NetWeaver is a knowledge base development system developed for the Microsoft Windows platforms that provides a graphical environment in which to construct and evaluate knowledge bases.
The software provides graphic tools for constructing executable dependency networks that permit both forward and backward chaining reasoning and renders knowledge dependency networks with a fully executable graphic representation so that networks appear just like they would on a white board. Because the inference engine is integral, networks can be evaluated in real-time with nodes changing color to indicate their changing “trueness” levels. This ability to peer into the logical workings of a knowledge network greatly optimizes the knowledge engineering process by
- providing the ability to run and evaluate freshly elicited knowledge in the presence of the domain expert,
- enabling the knowledge engineer to trace the logic structure from data to conclusions and
- allowing the knowledge engineer to quickly identify and edit errors and inconsistencies in the logic.

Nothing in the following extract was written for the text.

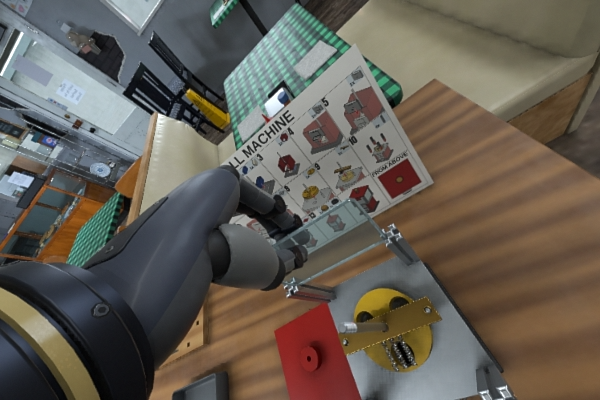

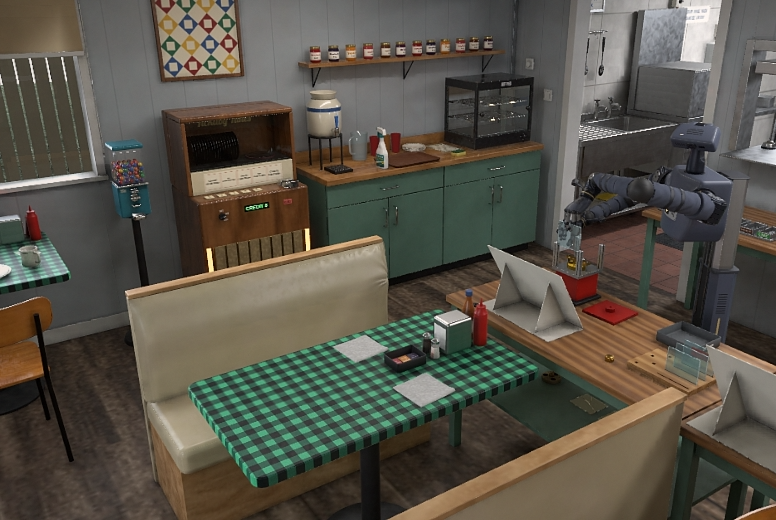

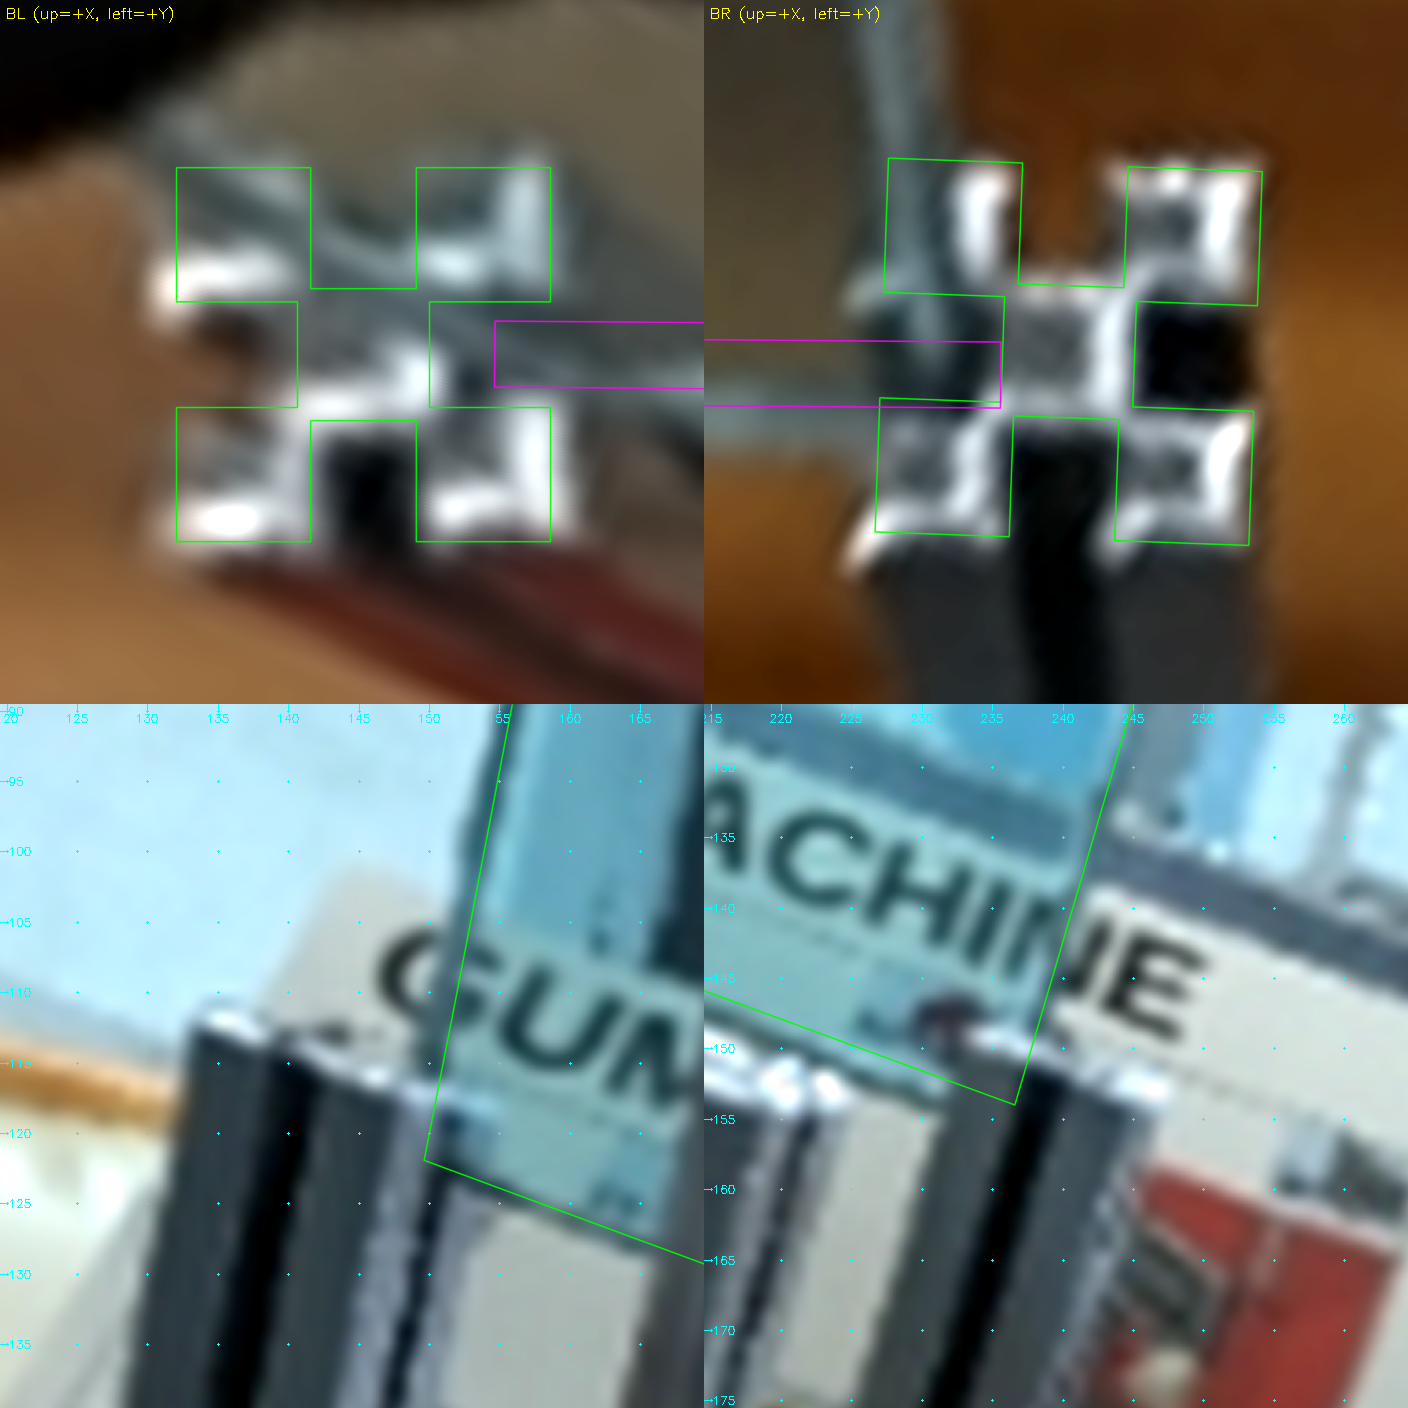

Knowledge base systems come in a variety of forms, but the dominant type currently in use are rule-based systems. Knowledge representation in NetWeaver, in contrast, is based on object-oriented fuzzy-logic networks which offer several significant advantages over the more traditional rule-based representation. Compared to rule-based knowledge bases, NetWeaver knowledge bases are easier to build, test, and maintain because the underlying object-based representation makes these types of knowledge bases very modular. The modularity of NetWeaver knowledge bases, in turn, allows the designer to gradually evolve complex knowledge bases from simpler ones in small, simple steps. Modularity also allows interactive knowledge base debugging at any and all stages of knowledge base development which expedites the develop process.
Finally, fuzzy logic provides a formal and complete calculus for knowledge representation that is less arbitrary than the confidence factor approach used in rule-based systems and much more parsimonious than bivalent rules.